Macerando la distancia

 

Te encuentras un poco de pena, de desaliento o no sé de qué, en cada esquina que pisas. Y no es porque el verano esté a punto de terminar y dentro de nada será el otoño el que haga que los árboles cambien de ropajes. Los ojos, que es lo único que vemos de aquel que nos habla, están tristones. Esconden el qué pasará, el qué vendrá o el cómo llegaremos a la meta de esta carrera de obstáculos que nos está poniendo la vida delante.
Esta semana acompañé a mi madre al médico y me tuve que quedar en la puerta. Ella entró sola, con sus ochenta años largos. Vi su imagen renqueando por el pasillo y vi cómo se las ingeniaba para hablar con la chica que daba la cita y que informaba de que los acompañantes no podían pasar. Mi madre me hacía señas en la distancia. Y yo le decía que estuviera tranquila, que estaba con ella desde la puerta. El caso es que estas normas te las encuentras en lugares que creías imposibles. Da igual lo que pides o lo que solicites. Tenemos que ser prudentes, pero tanta distancia nos está haciendo daño. Estamos viviendo situaciones raras, como raro está siendo este año.

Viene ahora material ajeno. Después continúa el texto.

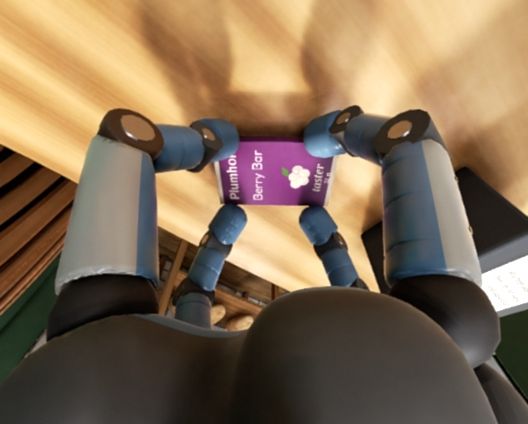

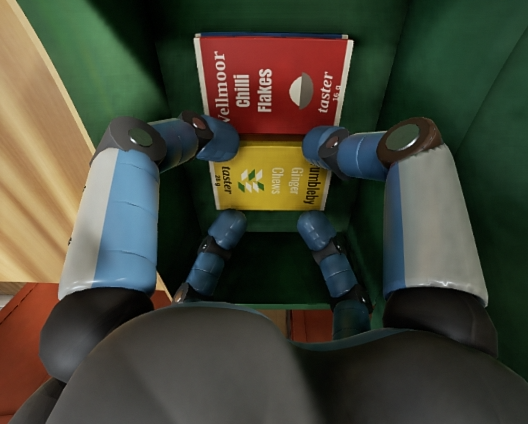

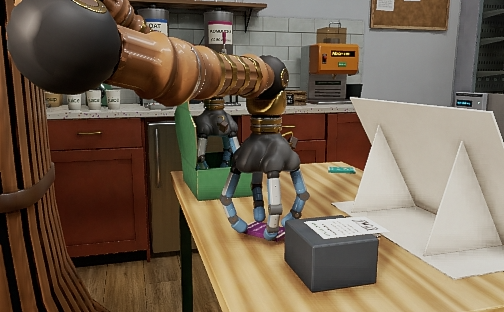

Demasiada distancia. Nos estamos acostumbrado a ella: saludos sin contactos, grupos reducidos y nada de compartir lo mío contigo. Las habilidades sociales que adquirimos cuando éramos niños están atascada. Las hemos dejado en un reservado para usarlas con más intensidad cuando podamos, como se maceran los alimentos para que cojan gusto. Unos tienen miedos. Otros dudas. Unos están más frágiles. Y otros más optimistas. Poco a poco, cruzando los dedos y con la respiración contenida, vamos haciendo cosas y retomando lo que se quedó a medias. Llega el otoño y, en un pestañeo, la Navidad. Las miradas tienen que volver a iluminarse, como lo hacíamos no hace muchos meses cuando las calles brillaban en cada esquina. Y ganaremos distancia.